The second “cardinal sin” was granting pardon to the head of the Dera Sacha Sauda, Gurmeet Ram Rahim Singh, who was accused of blasphemy. It is believed and rightly so that the then Akal Takhat Jathedar granted pardon to Ram Rahim at the instance of Sukhbir Badal. Ram Rahim has a massive following in the Malwa belt and he, at one point of time, could swing a substantial number of votes in any political party’s favour.
The resentment among the Panthic circles was already brewing up but it was not getting pronounced. Then happened the tragic incident of the sacrilege of holy Guru Granth Sahib. The government, for strange reasons, could not anticipate the situation taking such a violent turn.

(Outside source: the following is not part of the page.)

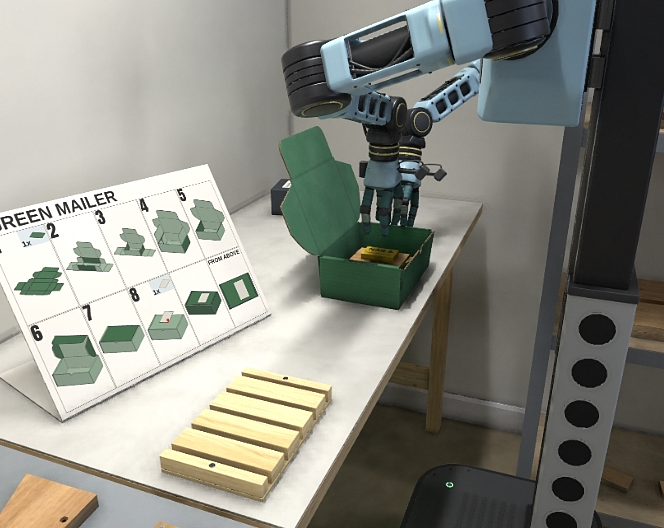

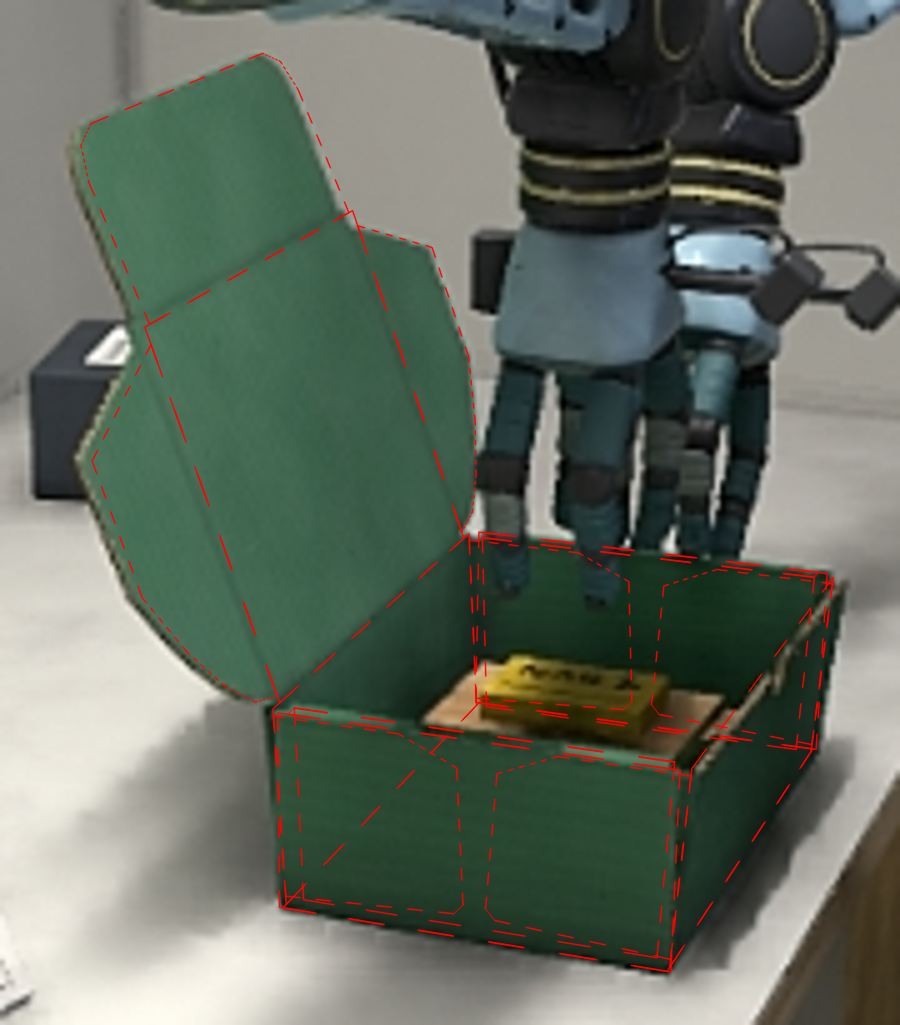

As the mobs turned violent, police had to resort to firing in which two protestors were killed. It was the proverbial last straw on the camel’s (Akalis’) back. Even now, it has not been conclusively established as to who was behind the tragic incidents of the sacrilege of the holy Guru Granth Sahib, although some Dera Sacha Sauda supporters are being accused of it and are facing trial.
In the meanwhile, the Aam Aadmi Party made its entry into Punjab. It had already established itself successfully in Delhi and it found Punjab very fertile. The AAP made an impressive show in the 2014 General Elections in Punjab winning 4 of the 13 parliamentary seats. In the assembly elections that followed after three years, it was considered to be a favourite, although it ended up winning only 20 of the 117 assembly segments.

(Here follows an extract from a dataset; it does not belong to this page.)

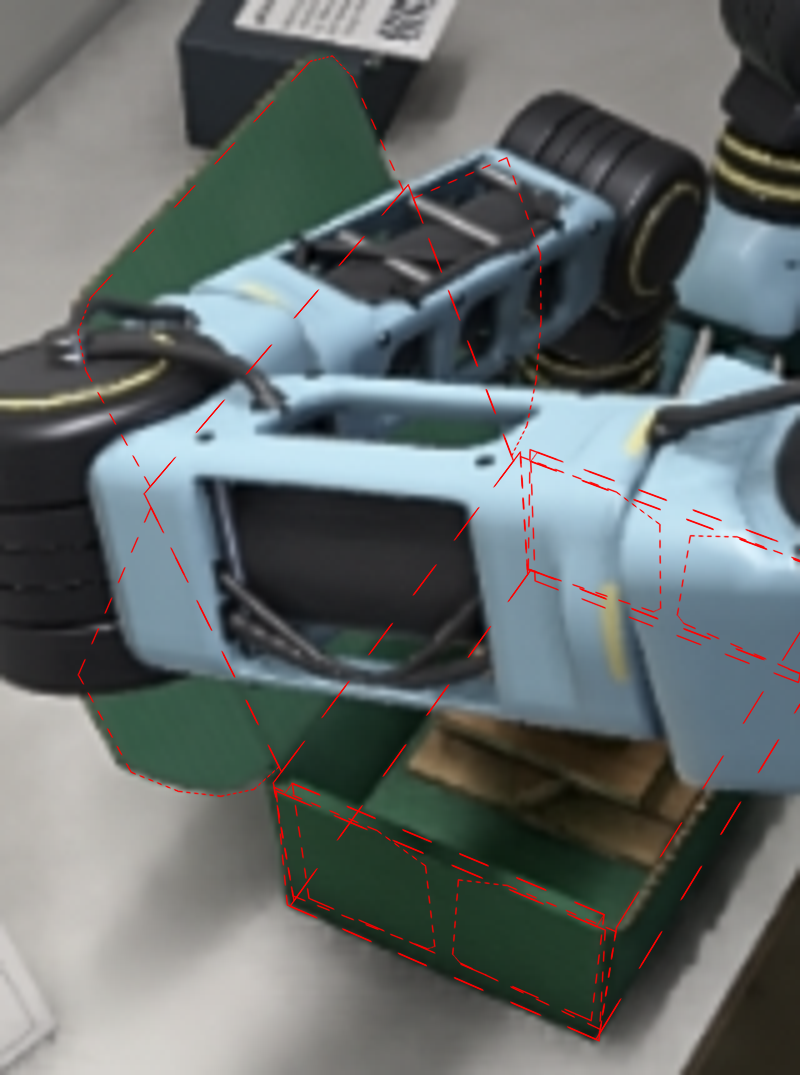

In 2019, it fared badly winning just one of the 13 parliamentary seats, Sangrur from where Bhagwant Mann was elected as the lone candidate.
In 2022, the AAP swept the elections winning three-fourths of the seats. While it grabbed the space of both the Akalis and the Congress, it was the Akalis who suffered the most.

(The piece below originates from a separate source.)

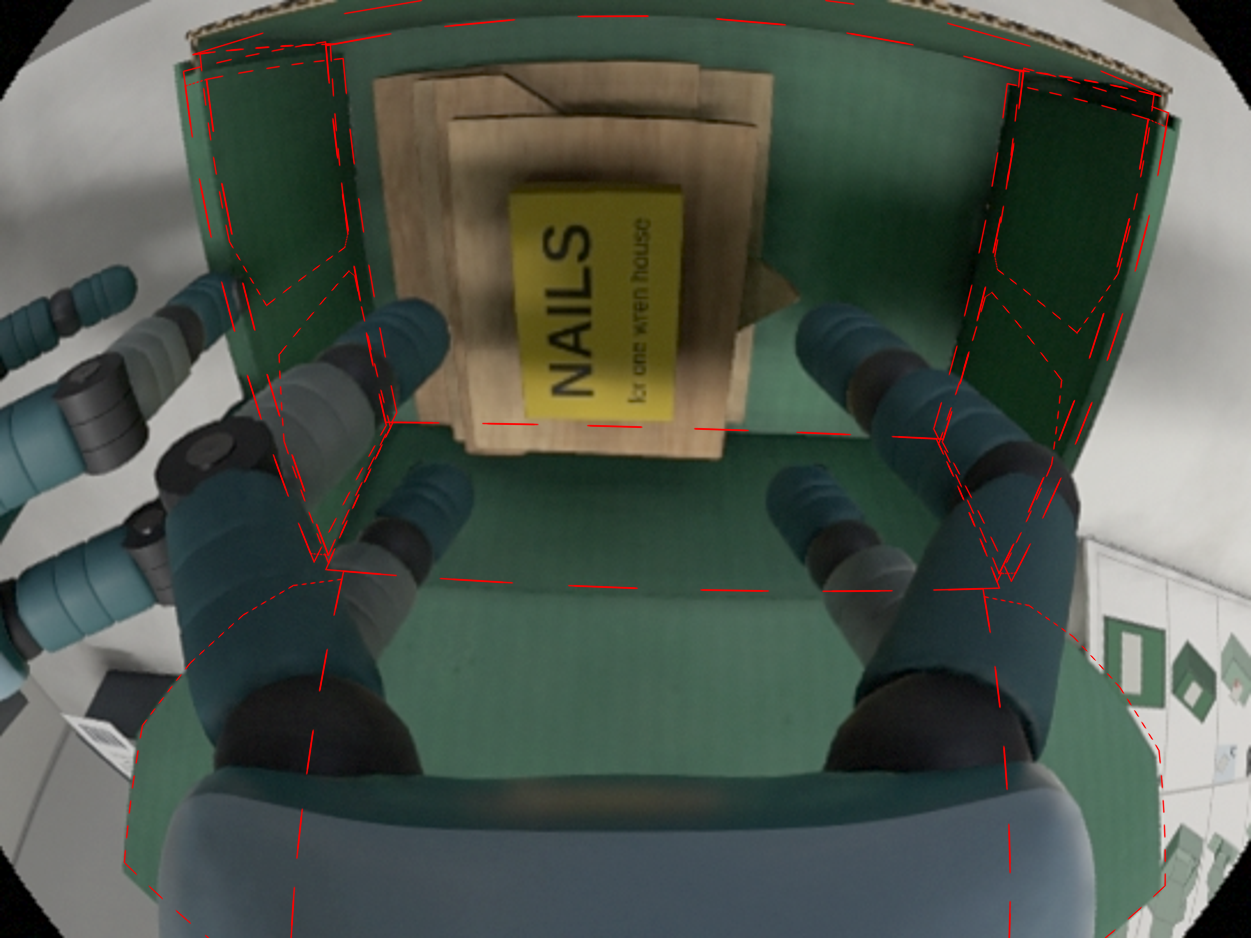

Akali Dal, the party, which was once so dominant in Punjab’s politics and wielded a lot of clout at the national level also, has now been reduced to a mere three members in a house of 117. This was because the traditional Akalis, who could never vote for the Congress because of Operation Bluestar, got an option “other” than the Congress, in the AAP.
Not much has changed in and for the Akali Dal since then. Several senior leaders have deserted the party. Some of them like Sukhdev Singh Dhindsa and Bibi Jagir Kaur have returned though. But the cadre that eroded and went mostly to the AAP is yet to return. The cadre may not be happy with the AAP anymore, but it still does not seem to be willing to return to the Akali Dal. And that is the greatest challenge for the party to convince their cadres to return home.
There have been suggestions also that the party should replace Sukhbir Badal as the president with some non-Badal. But that is easier said than done. Akali Dal, right now, without Sukhbir Badal will be like a headless chicken.
Badals, right now, are to Akali Dal, what Gandhis are believed to be for the Congress; both assets and liabilities at the same time.
Like Congress is fighting its existential battle at the national level, Akali Dal is fighting a similar battle in Punjab.